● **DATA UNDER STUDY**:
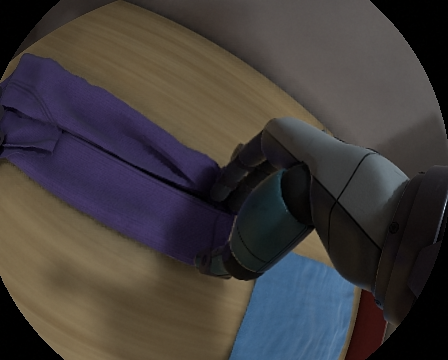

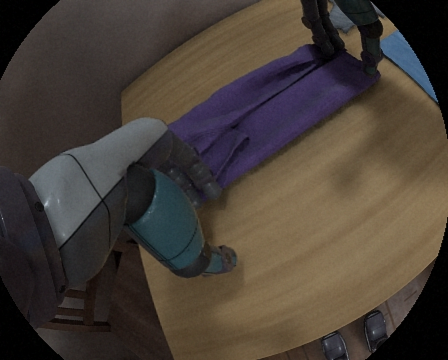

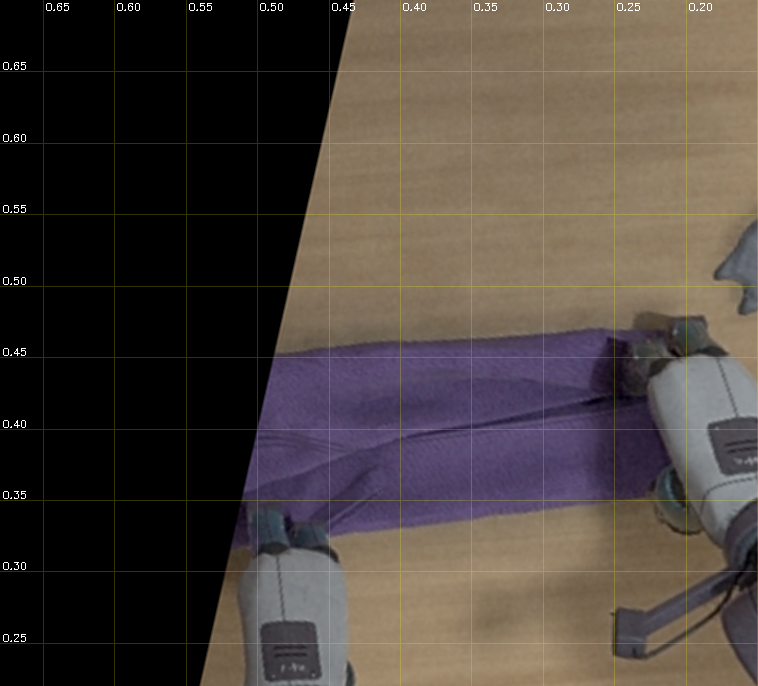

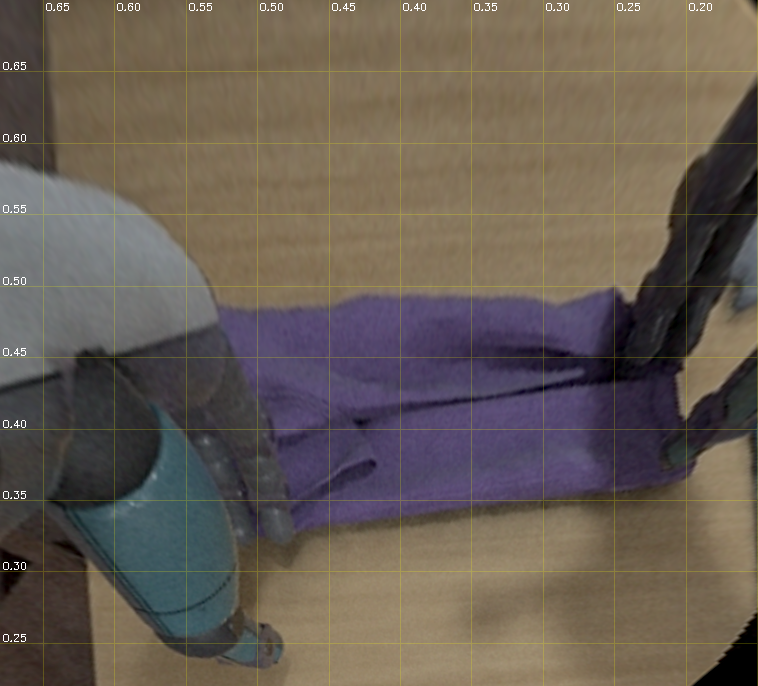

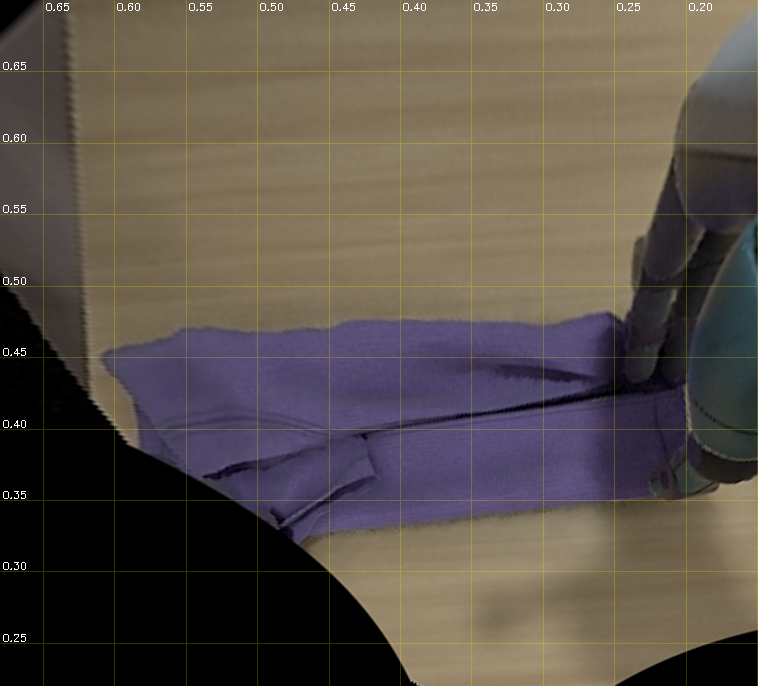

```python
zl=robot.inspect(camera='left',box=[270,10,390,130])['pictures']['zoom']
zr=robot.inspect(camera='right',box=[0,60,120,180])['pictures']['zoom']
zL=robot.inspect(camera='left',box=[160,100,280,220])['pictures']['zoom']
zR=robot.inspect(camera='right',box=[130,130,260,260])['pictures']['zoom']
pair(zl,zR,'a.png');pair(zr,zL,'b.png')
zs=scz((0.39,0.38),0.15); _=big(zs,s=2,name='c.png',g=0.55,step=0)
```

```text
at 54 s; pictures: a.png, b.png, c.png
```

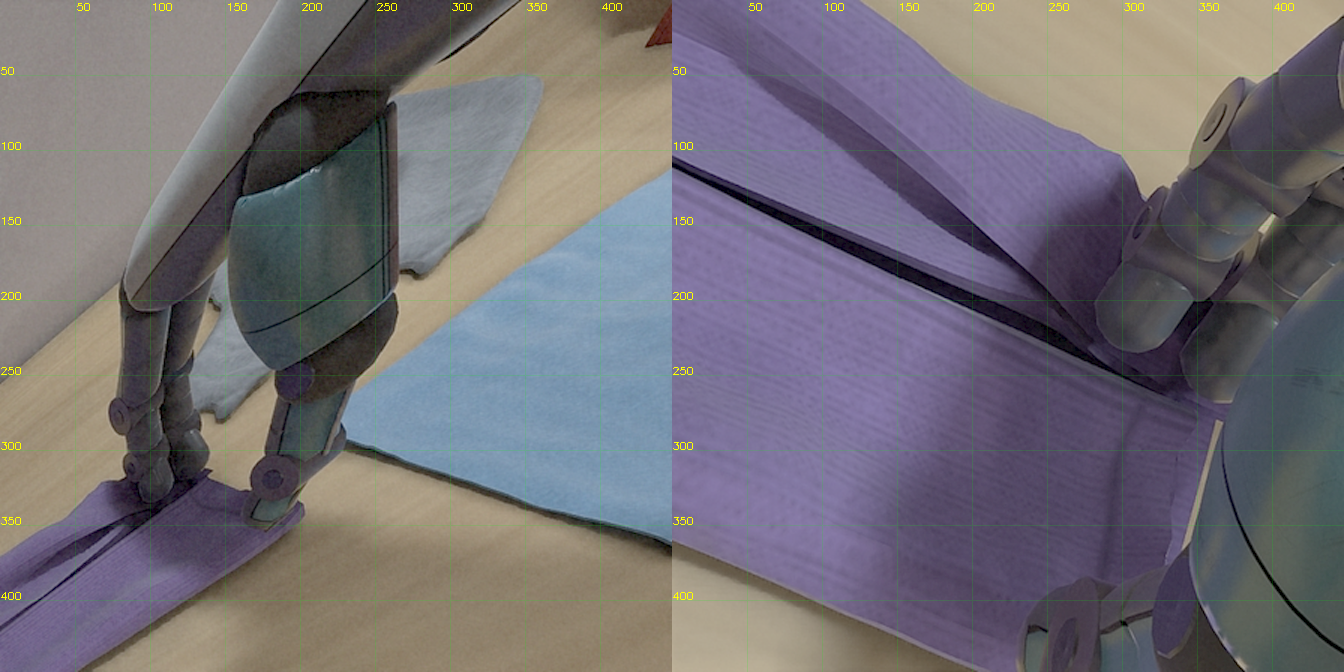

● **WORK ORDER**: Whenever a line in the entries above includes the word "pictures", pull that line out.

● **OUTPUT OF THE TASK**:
zl=robot.inspect(camera='left',box=[270,10,390,130])['pictures']['zoom']
zr=robot.inspect(camera='right',box=[0,60,120,180])['pictures']['zoom']
zL=robot.inspect(camera='left',box=[160,100,280,220])['pictures']['zoom']
zR=robot.inspect(camera='right',box=[130,130,260,260])['pictures']['zoom']
at 54 s; pictures: a.png, b.png, c.png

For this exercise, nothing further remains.